Machines for testing portability (was Re: "Numerical Recipes in C" is nonportable code)
David Collier-Brown
daveb at geac.UUCP
Fri Sep 2 22:27:39 AEST 1988
>>In article <1673 at dataio.Data-IO.COM> bright at dataio.Data-IO.COM (Walter Bright) writes:
>>: The best way to learn to write portable code is to be required to port
>>: your applications to Vaxes, 68000s, and PCs. (I have all 3 on my desk!)
>From article <795 at ns.UUCP>, by ddb at ns.UUCP (David Dyer-Bennet):
> No portability check is complete until you've tried some word-oriented
> rather than byte-oriented system. Preferrably something with a word-size
> not a multiple of 8 bits (like 60, or 36).
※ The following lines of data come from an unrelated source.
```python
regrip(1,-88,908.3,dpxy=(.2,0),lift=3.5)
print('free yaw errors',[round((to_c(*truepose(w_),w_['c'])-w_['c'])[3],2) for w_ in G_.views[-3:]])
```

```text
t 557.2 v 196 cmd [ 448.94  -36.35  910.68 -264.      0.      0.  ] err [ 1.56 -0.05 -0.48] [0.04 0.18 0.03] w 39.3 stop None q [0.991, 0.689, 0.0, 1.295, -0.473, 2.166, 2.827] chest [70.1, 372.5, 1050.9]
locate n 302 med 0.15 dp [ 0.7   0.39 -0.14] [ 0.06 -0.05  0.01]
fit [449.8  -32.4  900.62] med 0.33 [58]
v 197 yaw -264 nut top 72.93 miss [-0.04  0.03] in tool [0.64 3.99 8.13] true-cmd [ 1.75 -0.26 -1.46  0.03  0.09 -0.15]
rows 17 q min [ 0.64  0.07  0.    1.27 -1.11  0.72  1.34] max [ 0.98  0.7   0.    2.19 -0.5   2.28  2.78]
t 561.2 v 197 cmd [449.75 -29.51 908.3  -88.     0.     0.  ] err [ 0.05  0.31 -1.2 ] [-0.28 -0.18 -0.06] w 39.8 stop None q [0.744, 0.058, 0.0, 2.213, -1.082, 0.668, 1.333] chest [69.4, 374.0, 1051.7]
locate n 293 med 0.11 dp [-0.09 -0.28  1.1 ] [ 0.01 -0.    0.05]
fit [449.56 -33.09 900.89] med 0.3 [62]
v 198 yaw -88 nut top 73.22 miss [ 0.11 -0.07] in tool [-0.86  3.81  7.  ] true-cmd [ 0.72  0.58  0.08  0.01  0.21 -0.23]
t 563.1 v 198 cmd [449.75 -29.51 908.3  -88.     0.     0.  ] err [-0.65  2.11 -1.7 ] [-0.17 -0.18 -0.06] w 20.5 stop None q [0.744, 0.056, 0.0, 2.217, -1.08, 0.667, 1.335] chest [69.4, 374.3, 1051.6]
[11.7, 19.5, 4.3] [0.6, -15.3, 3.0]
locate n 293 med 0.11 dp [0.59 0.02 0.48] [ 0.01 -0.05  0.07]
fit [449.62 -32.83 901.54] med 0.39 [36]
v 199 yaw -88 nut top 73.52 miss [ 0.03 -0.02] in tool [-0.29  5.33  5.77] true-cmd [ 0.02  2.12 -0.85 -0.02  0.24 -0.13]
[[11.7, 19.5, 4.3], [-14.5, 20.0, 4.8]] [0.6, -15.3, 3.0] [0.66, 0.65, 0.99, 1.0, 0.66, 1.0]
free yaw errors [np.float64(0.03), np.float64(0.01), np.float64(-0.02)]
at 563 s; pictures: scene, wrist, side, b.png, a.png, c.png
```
CDC, Unisys, Honeywell, and of
> course the DEC PDP-10 series all come to mind.
Actually the 9-bit byte machines are fairly easy to port to: all
sorts of code of varying quality will run on the Honeywell-Bull
DPS-8 using the Waterloo C Compiler. Try a machine with funny
pointer lengths like the DPS-6, though... Its an 8-bit byte, but
char pointers are 48 bits and others are 32, if you use to high an
address the system will trap even loading a register, etc, etc.
--dave (Bell labs had a DPS-8 C compiler many moons ago) c-b
--
David Collier-Brown. |{yunexus,utgpu}!geac!lethe!dave
78 Hillcrest Ave,. | He's so smart he's dumb.